Derek Mio as Chester Nakayama and Shingo Usami as Henry Nakayama - BBC
Derek Mio as Chester Nakayama and Shingo Usami as Henry Nakayama - BBC

It’s The Terror, captain, but not as we know it. The supernatural anthology series returned with a different story, by different writers, with a different cast. But if it neither looks, swims nor quacks like a duck, then is it even a duck at all? In this case, sadly, it’s closer to a turkey.

The Terror’s excellent debut series – about the fate of two Victorian expedition ships lost while seeking the Arctic’s Northwest Passage – aired in the US in 2018. Bafflingly, it took until 2021 before it was shown on the BBC.
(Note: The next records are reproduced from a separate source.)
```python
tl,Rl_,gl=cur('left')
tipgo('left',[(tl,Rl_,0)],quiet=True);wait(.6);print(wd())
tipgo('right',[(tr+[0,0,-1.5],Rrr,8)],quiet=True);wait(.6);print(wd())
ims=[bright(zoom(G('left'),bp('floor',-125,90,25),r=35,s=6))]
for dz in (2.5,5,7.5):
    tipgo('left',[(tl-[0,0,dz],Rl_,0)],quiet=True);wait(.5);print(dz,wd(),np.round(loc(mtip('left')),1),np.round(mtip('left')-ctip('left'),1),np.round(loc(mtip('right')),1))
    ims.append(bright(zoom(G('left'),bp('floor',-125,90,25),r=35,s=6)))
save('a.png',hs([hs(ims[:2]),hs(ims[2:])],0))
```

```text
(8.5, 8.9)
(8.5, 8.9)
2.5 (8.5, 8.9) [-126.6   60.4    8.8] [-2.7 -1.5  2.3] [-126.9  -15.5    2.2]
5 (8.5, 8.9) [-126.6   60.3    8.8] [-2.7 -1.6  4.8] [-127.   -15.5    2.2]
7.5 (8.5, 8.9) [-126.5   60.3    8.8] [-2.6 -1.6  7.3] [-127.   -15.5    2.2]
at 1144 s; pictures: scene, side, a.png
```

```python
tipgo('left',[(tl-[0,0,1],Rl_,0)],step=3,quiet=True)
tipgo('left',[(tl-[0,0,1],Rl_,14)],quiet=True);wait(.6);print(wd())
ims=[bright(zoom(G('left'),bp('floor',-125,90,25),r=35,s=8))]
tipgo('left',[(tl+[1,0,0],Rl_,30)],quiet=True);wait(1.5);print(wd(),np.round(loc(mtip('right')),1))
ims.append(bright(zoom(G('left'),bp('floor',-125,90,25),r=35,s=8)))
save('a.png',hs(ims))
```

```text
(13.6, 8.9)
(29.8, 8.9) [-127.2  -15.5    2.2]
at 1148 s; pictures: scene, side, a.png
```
Now the follow-up, The Terror: Infamy (BBC Two/iPlayer, from Friday), has finally arrived after another three-year wait. It’s all an infuriating throwback to the days when the Corporation had a habit of wasting acclaimed US imports. It would snap up The Wire, Seinfeld or Mad Men, then shunt them around the schedules until viewers lost patience.

It’s a real shame. The second chapter of this supernatural anthology series makes stylishly bleak drama out of a disgraceful period of American history: the internment of 120,000 US citizens with Japanese ancestry after the attack on Pearl Harbor.

It is the first major TV depiction of this injustice and several members of the creative team have family connections to the scandal. George Takei (Star Trek) was imprisoned in two such camps as a child. He stars in a supporting role and served as historical consultant.

The Terror: Infamy - Ed Araquel
The Terror: Infamy - Ed Araquel

Our main protagonist, however, is Chester Nakayama (Derek Mio), a Californian photography student with a natty line in fedoras. His immigrant parents are branded “enemy nationals”, implausibly accused of spying. Uprooted from their fishing community near Los Angeles and bundled onto buses at gunpoint, they are forced into remote camps.
The indignities don’t end there.

A vengeful spectre was also at large, picking off the villagers in grisly ways. Had an ancient spirit followed them from Japan, seeking payback for a past wrong? Or was such talk just superstitious mumbo-jumbo spouted by cowed elders from the old country?

Presumably the intention was to interweave the evils of racism with paranormal horrors. (Presciently, the US broadcast coincided with Trump’s Mexican border detention centres.)

The result is suspenseful and atmospheric but slow-burning to the point of inertia. The story works better as a righteously angry family saga than a fantasy chiller. Worth a look out of historical interest but for far superior drama, seek out the first series. You’ll never look at polar bears in the same way again.